Premier Jason Kenney announced Monday that six Alberta MLAs and a high-level UCP staff member who took part in non-essential travel during the COVID-19 pandemic have been reprimanded.
The six MLAs who travelled out of the country have either resigned from or lost their ministerial or cabinet committee roles. The premier’s chief of staff was asked to step down.
Read more: Tany Yao is sixth Alberta MLA confirmed to have travelled abroad amid COVID-19
“Albertans have every right to expect that people in positions of public trust be held to a higher standard of conduct during the COVID-19 pandemic,” Kenney said in a statement on his Facebook page.
“Millions of Albertans have made real sacrifices over the past 10 months to help keep each other safe. They are right to be angry about people in positions of leadership vacationing outside of the country.”
“I have accepted the resignation of Municipal Affairs Minister Tracy Allard and have asked my Chief of Staff Jamie Huckabay to step down, which he has done,” the premier said.
“I have also accepted the resignation of MLA Jeremy Nixon as Parliamentary Secretary for Civil Society and MLA Jason Stephan from Treasury Board.
“They as well as MLAs Tanya Fir, Pat Rehn, and Tany Yao have lost their Legislature committee responsibilities,” Kenney added.
“By travelling abroad over the holidays, these individuals demonstrated extremely poor judgment.”
Red Deer-South MLA Jason Stephan issued an updated statement on Facebook Tuesday morning, saying he was grateful for the opportunity to have served on the Treasury Board.
“In discussing my resignation with the premier, we both agree that I exercised poor judgment when I travelled to Arizona on Dec. 31,” Stephan said.
“This includes a realization that I failed to see my travelling to Arizona could be hurtful to the very individuals and families I have been seeking to serve, and who have made such huge sacrifices, including with the additional restrictions imposed over the Christmas holidays. To those individuals and families, I am very sorry and apologize for my poor judgement.”
The UCP has come under heavy fire over the past several days after Kenney did not discipline those in his party who left Canada, despite advice from both the provincial and the federal government to avoid non-essential travel amid the pandemic.
Even members of their own caucus voiced their displeasure.
The UCP MLA for Brooks-Medicine Hat told CHAT TV in Medicine Hat she understands why Albertans are upset.
“I completely understand why they are disappointed and why they are frustrated,” Michaela Glasgo said Monday.
“This is an unprecedented time. We have seen businesses close. We have seen people deemed essential and non-essential. We’ve seen people shut into their homes.
“For me, this was just about leading by example and show our constituents that we will put our feet on the ground and do what we said we were going to do.”
On Friday, Kenney said he was issuing a new “clear directive” to government officials, including support staff like press secretaries, not to travel internationally.
“Over the weekend, I have listened to Albertans who are sending a clear message that they want real consequences for these actions,” Kenney explained Monday.
Mount Royal University political scientist Duane Bratt believes this might be the most damaging political scandal this government has experienced so far.
“If we start seeing resignations today and tomorrow, it’s a bit too little too late. Because there was a degree of defiance on Friday that Jason Kenney had done.
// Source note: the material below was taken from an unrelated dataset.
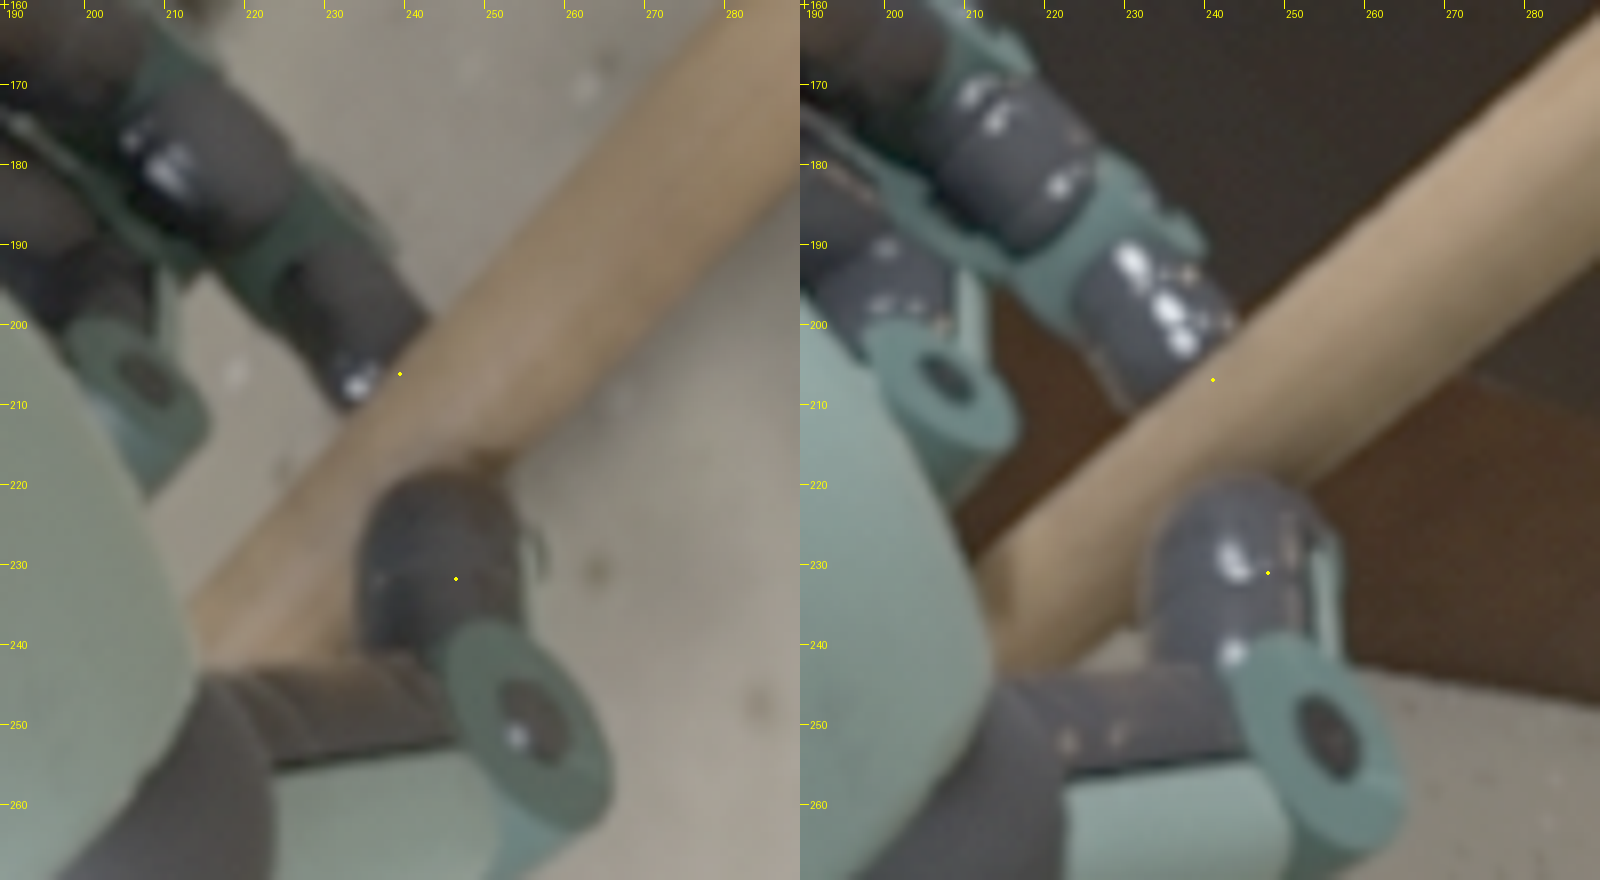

“If Allard resigns, I think it’s because of pressure from her constituents,” Bratt said. “This is an inexperienced politician all of a sudden thrust into the limelight, from a small city where she knows everybody and is now the subject of ridicule.
Bratt isn’t sure Monday’s announcement will hold off public frustration, which he says is being directed at the premier.
“He didn’t go away. He wasn’t irresponsible, that we know of. It was his people that were and he protected them. But where is the line of fire coming at? It’s coming directly at him… the focus has been on Kenney for what he didn’t do.”
“A holiday, a trip to your vacation home, that’s not essential. I don’t know how anyone could view it as essential.”
The fact that conservatives — including MLA Glasgo — are now speaking out against the non-essential travel and Kenney’s handling of it means more trouble for the party and premier, Bratt said.
“She’s a very young, rookie politician, standing up on the record saying: ‘What my colleagues did was wrong.'”
Transportation Minister Ric McIver will serve as interim minister of Municipal Affairs, and Kenney’s Principal Secretary Larry Kaumeyer will serve as interim Chief of Staff.
The NDP said Monday they expected Kenney to announce concrete consequences for MLAs who travelled on Friday.
“He’s several days late, I’d say, in making the decision that all Albertans knew would have been the right thing,” MLA Sara Hoffman said.
The Official Opposition would also like to see a complete list of which MLAs travelled internationally and when.
“Alberta families are making grave sacrifices right now and we’re told that we’re all in this together. But clearly the UCP doesn’t see themselves as being ‘all of us,'” Hoffman said.
“They were sitting on beaches or going to swim-up bars while these folks couldn’t be with the people they love when they died.”
Hoffman called the decisions to travel “hugely disrespectful” and “the height of arrogance and hypocrisy.”